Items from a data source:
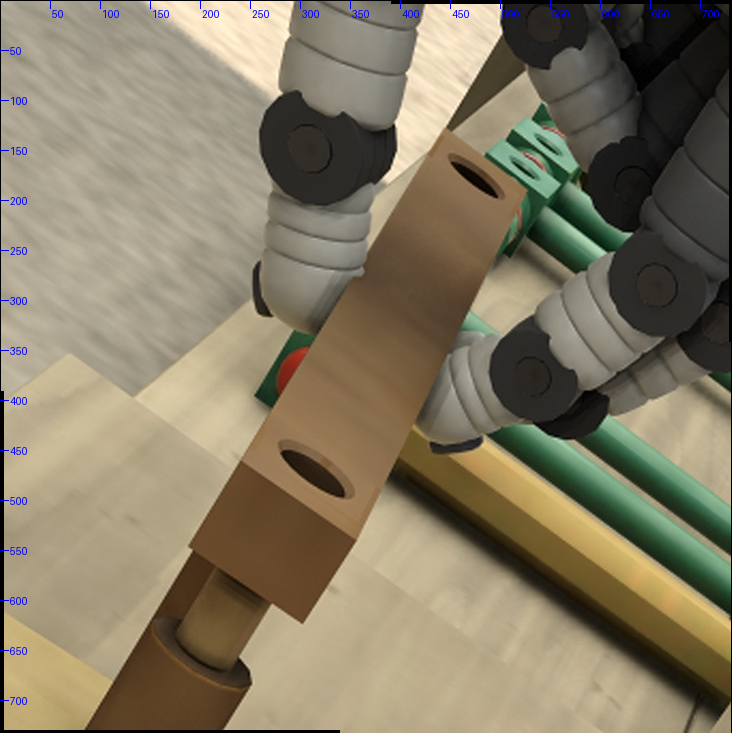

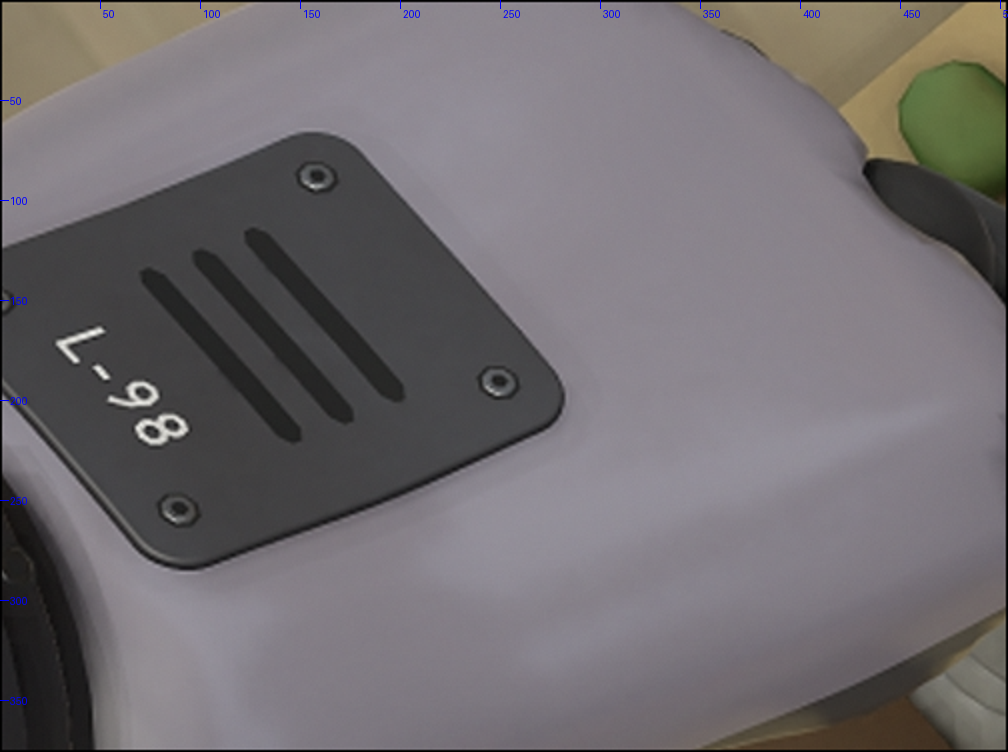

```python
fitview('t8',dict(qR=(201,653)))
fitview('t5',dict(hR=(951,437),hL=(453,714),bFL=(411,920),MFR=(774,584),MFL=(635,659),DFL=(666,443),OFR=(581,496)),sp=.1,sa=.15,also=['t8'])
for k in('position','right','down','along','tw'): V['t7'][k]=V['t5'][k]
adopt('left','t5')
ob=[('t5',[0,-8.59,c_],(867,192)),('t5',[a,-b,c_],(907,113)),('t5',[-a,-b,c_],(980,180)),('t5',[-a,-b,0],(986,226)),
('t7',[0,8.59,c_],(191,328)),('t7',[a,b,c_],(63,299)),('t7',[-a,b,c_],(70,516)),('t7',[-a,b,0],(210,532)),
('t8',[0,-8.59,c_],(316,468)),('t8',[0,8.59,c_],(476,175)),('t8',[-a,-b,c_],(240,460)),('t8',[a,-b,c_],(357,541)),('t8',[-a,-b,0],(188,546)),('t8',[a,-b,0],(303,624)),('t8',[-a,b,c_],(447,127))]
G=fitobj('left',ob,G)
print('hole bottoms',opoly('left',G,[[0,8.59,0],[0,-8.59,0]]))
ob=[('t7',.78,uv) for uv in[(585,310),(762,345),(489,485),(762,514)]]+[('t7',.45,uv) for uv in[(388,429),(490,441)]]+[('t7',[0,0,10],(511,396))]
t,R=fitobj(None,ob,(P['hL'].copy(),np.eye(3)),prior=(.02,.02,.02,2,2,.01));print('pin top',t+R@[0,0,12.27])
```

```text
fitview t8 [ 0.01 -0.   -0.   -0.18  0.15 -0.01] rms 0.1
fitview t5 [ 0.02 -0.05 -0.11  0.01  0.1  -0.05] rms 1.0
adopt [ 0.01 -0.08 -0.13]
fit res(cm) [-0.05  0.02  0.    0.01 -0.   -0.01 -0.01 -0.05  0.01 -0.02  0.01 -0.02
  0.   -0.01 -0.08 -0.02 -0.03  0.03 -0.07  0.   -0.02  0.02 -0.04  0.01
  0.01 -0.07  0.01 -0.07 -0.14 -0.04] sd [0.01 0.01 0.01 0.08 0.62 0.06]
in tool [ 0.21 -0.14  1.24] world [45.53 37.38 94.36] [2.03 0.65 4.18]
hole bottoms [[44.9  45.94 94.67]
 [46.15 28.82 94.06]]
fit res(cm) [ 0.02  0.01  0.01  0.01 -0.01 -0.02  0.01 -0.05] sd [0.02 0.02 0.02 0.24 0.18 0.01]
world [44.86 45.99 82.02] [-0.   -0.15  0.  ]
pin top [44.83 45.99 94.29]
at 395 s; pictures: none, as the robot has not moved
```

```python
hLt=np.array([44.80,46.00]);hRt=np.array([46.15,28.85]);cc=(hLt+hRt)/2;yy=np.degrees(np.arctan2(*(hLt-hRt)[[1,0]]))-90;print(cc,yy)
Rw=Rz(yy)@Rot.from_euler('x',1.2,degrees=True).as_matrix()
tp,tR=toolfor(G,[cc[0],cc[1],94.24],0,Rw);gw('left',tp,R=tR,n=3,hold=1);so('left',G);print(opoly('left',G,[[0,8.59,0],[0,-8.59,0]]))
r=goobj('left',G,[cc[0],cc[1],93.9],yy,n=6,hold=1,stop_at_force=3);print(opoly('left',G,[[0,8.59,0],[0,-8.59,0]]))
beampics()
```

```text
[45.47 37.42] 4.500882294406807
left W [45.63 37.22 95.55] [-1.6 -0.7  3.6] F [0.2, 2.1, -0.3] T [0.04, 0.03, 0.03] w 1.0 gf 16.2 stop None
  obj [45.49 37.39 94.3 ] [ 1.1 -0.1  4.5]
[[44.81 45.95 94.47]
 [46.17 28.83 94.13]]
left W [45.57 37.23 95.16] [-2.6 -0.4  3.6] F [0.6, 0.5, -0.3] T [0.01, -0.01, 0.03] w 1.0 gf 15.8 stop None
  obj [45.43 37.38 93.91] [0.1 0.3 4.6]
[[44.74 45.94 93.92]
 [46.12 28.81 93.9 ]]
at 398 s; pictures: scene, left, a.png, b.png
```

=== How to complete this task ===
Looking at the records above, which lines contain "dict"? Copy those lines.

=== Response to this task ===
fitview('t8',dict(qR=(201,653)))
fitview('t5',dict(hR=(951,437),hL=(453,714),bFL=(411,920),MFR=(774,584),MFL=(635,659),DFL=(666,443),OFR=(581,496)),sp=.1,sa=.15,also=['t8'])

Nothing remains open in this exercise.